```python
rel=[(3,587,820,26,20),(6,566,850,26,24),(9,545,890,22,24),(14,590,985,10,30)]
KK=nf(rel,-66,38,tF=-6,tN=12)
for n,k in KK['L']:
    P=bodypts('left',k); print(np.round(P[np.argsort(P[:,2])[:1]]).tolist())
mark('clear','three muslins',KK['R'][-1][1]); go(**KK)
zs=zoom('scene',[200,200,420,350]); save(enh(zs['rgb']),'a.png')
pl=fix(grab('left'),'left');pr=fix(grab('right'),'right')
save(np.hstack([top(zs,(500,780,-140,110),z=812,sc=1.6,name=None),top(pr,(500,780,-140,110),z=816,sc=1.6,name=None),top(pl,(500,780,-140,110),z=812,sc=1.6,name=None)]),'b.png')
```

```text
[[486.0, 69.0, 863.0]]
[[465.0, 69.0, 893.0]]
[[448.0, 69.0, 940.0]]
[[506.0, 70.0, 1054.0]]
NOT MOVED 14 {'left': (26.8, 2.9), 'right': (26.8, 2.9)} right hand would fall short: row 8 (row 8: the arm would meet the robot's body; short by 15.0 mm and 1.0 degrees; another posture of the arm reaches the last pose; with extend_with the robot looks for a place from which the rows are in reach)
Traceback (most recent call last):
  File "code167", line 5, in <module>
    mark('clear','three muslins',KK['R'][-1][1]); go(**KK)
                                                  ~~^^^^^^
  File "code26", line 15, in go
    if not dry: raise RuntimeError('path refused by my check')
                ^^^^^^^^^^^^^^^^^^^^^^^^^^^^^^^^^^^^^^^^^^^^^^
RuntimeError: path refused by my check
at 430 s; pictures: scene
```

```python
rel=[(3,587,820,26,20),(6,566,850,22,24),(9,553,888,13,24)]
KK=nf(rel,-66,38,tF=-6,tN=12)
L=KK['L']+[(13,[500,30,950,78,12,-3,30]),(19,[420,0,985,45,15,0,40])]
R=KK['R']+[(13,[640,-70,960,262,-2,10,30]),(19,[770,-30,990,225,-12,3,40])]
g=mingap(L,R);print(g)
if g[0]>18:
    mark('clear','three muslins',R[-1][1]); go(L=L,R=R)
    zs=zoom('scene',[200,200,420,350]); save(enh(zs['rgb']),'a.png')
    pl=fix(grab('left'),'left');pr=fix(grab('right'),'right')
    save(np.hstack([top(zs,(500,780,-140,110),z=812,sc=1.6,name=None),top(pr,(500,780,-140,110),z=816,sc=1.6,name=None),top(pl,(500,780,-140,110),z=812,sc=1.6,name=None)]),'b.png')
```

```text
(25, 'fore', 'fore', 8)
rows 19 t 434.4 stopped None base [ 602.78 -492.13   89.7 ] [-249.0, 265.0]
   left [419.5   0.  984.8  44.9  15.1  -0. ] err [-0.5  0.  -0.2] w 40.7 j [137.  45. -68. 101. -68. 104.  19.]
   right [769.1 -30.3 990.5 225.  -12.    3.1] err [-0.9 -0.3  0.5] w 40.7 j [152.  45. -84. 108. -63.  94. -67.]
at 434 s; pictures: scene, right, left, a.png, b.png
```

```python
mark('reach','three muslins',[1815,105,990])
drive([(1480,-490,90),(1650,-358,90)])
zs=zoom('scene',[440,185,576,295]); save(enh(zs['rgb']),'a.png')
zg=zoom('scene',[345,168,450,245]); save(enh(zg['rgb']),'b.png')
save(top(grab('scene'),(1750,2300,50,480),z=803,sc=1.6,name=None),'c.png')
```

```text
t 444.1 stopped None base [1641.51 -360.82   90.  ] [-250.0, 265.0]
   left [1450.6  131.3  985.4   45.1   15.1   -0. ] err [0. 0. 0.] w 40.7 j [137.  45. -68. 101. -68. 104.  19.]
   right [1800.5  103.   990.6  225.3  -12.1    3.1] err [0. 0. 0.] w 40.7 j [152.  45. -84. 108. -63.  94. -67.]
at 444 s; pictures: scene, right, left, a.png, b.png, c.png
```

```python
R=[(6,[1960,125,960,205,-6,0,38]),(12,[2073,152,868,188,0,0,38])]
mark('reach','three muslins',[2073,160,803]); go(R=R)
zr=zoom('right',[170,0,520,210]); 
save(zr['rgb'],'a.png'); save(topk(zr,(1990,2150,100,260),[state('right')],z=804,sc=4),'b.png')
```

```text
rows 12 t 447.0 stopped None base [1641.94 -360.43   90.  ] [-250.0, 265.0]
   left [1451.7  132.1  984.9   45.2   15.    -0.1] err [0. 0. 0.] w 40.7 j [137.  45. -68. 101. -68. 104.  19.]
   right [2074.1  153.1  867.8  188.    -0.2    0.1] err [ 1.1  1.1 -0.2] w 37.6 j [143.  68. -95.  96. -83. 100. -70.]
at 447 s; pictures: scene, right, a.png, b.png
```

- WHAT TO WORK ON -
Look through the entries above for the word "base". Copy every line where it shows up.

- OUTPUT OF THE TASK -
rows 19 t 434.4 stopped None base [ 602.78 -492.13   89.7 ] [-249.0, 265.0]
t 444.1 stopped None base [1641.51 -360.82   90.  ] [-250.0, 265.0]
rows 12 t 447.0 stopped None base [1641.94 -360.43   90.  ] [-250.0, 265.0]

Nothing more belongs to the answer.